JARECKI, FORMER COLLECTOR OF INTERNAL REVENUE, ET AL
v.
G. D. SEARLE & CO.



CERTIORARI TO THE UNITED STATES COURT OF APPEALS FOR THE SEVENTH CIRCUIT.

Warren, Black, Frankfurter, Douglas, Clark, Harlan, Brennan, Whittaker, Stewart

Author: Warren

[ 367 U.S. Page 304]

 MR. CHIEF JUSTICE WARREN delivered the opinion of the Court.

These cases present problems in the interpretation of § 456 (a) of the Internal Revenue Code of 1939, a section of the Excess Profits Tax Act of 1950, 64 Stat. 1137. The Act, which is intended to tax at high rates unusually high profits earned during the Korean War, imposes a tax on profits in excess of an amount deemed to represent the taxpayer's normal profits.*fn1 Recognizing, however, that some profits otherwise subject to tax under this scheme might stem from causes other than the inflated wartime economy, Congress enacted § 456. This section grants relief in certain cases of "abnormal income" as defined in § 456 (a)*fn2 by allocating some of this income

[ 367 U.S. Page 305]

     to years other than those in which it was received for purposes of computing the tax.

The dispute in these cases is whether income from the sales of certain new products falls within the statutory definition of "abnormal income." Taxpayers claim that the income from the sales of their products is income resulting from "discovery." They claim it is therefore "abnormal income" within the class defined by § 456 (a)(2)(B) as

"Income resulting from exploration, discovery, or prospecting, or any combination of the foregoing, extending over a period of more than 12 months."

Taxpayer in No. 151 is a corporation engaged in the manufacture and marketing of drugs.

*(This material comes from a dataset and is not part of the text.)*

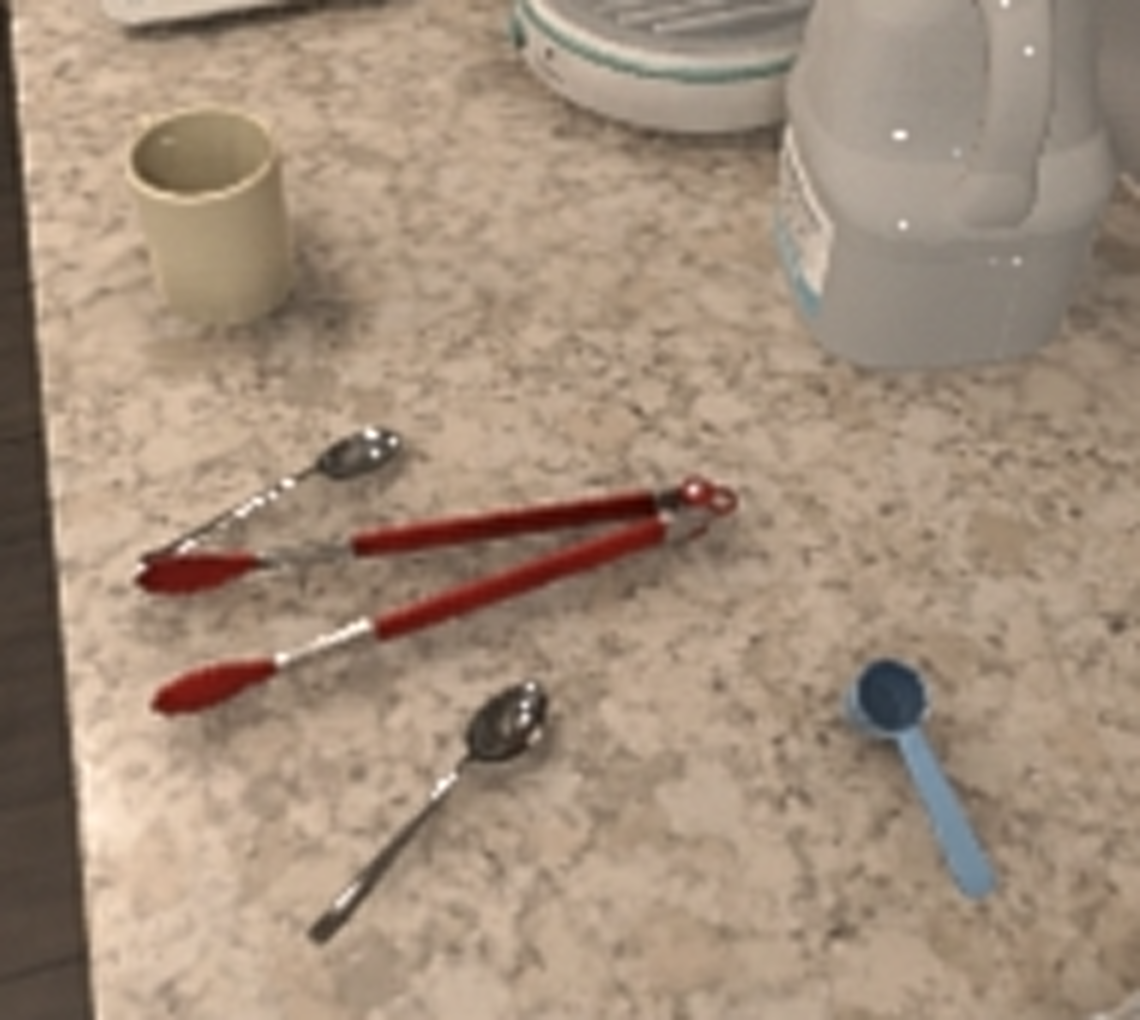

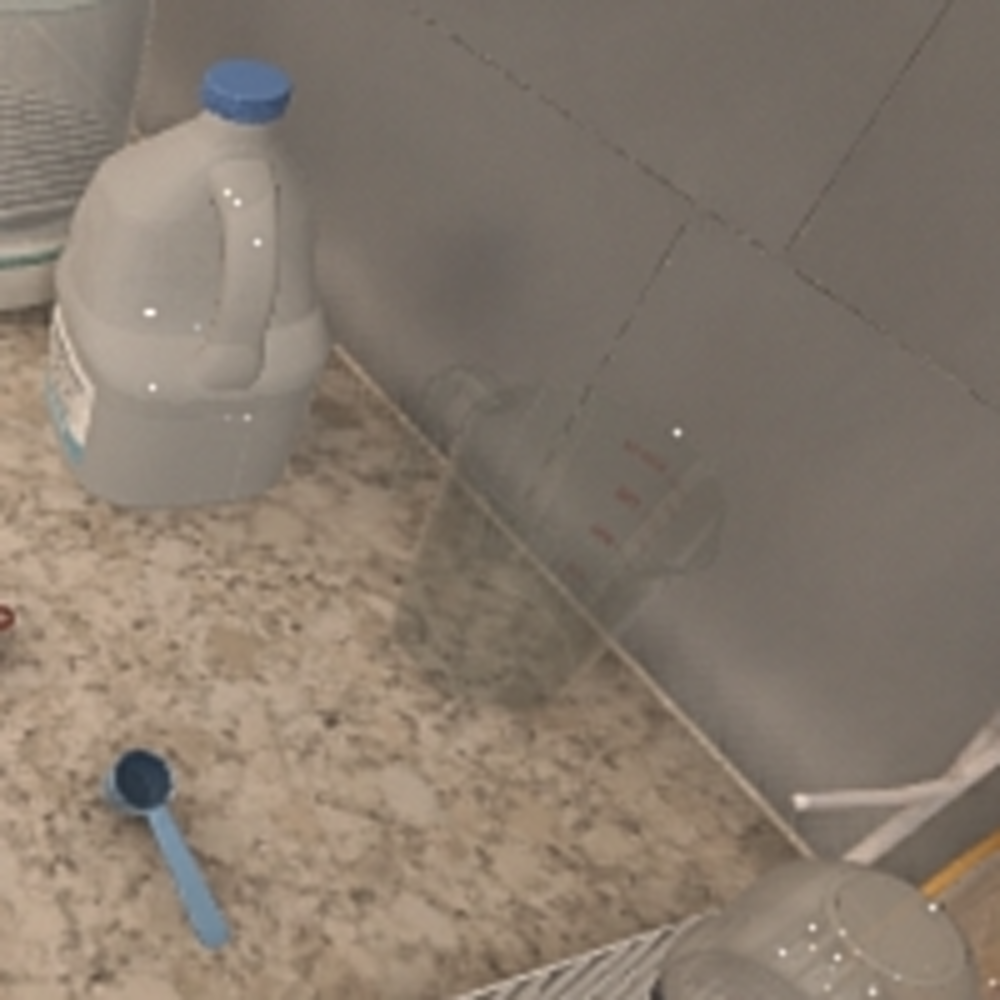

As a result of research extending for more than 12 months, it produced two new drugs, "Banthine," used in the treatment of peptic ulcers, and "Dramamine," for relief from motion sickness. Taxpayer received patents on both drugs, and it asserts that both were new products and not merely improvements on pre-existing compounds. Taxpayer received income from the sale of "Banthine" and "Dramamine" in the years 1950 through 1952. It paid its tax without claiming relief under § 456, and then claimed a refund. On denial of its claim, taxpayer filed a complaint in the District Court for the Northern District of Illinois. The District Court dismissed the complaint, but the Court of Appeals for the Seventh Circuit reversed. It held that "discovery" might include the preparation of new products and that the case must be remanded for a trial

[ 367 U.S. Page 306]

     on the issue of whether taxpayer's drugs "were actually discoveries." 274 F.2d 129, 131.

Taxpayer in No. 169 is the inventor and producer of the "Polaroid Land Process," a camera and film which produce a photograph in 60 seconds, and the "Polaroid 3-D Synthetic Polarizer," a device incorporated in the "viewers" through which audiences watched the three dimensional motion pictures in vogue some years ago. These inventions, each the product of more than 12 months' research, are novel, according to taxpayer, and each has been patented. The Polaroid Land equipment was the subject of 238 patents by the end of 1958, and taxpayer characterizes this invention as "revolutionary." Its production was a new departure in the business of taxpayer, which had hitherto been engaged primarily in manufacturing and selling such optical products as polarizing sunglasses, visors and camera filters. In its returns for 1951 through 1953 taxpayer utilized the provisions of § 456 in computing its tax on income from the sales of its photographic equipment and 3-D polarizers. The Commissioner determined that § 456 was not applicable, and the Tax Court upheld his determination of a deficiency. The Court of Appeals for the First Circuit affirmed, holding that taxpayer's inventions were not "discoveries" and its income from their sale not "abnormal income." 278 F.2d 148.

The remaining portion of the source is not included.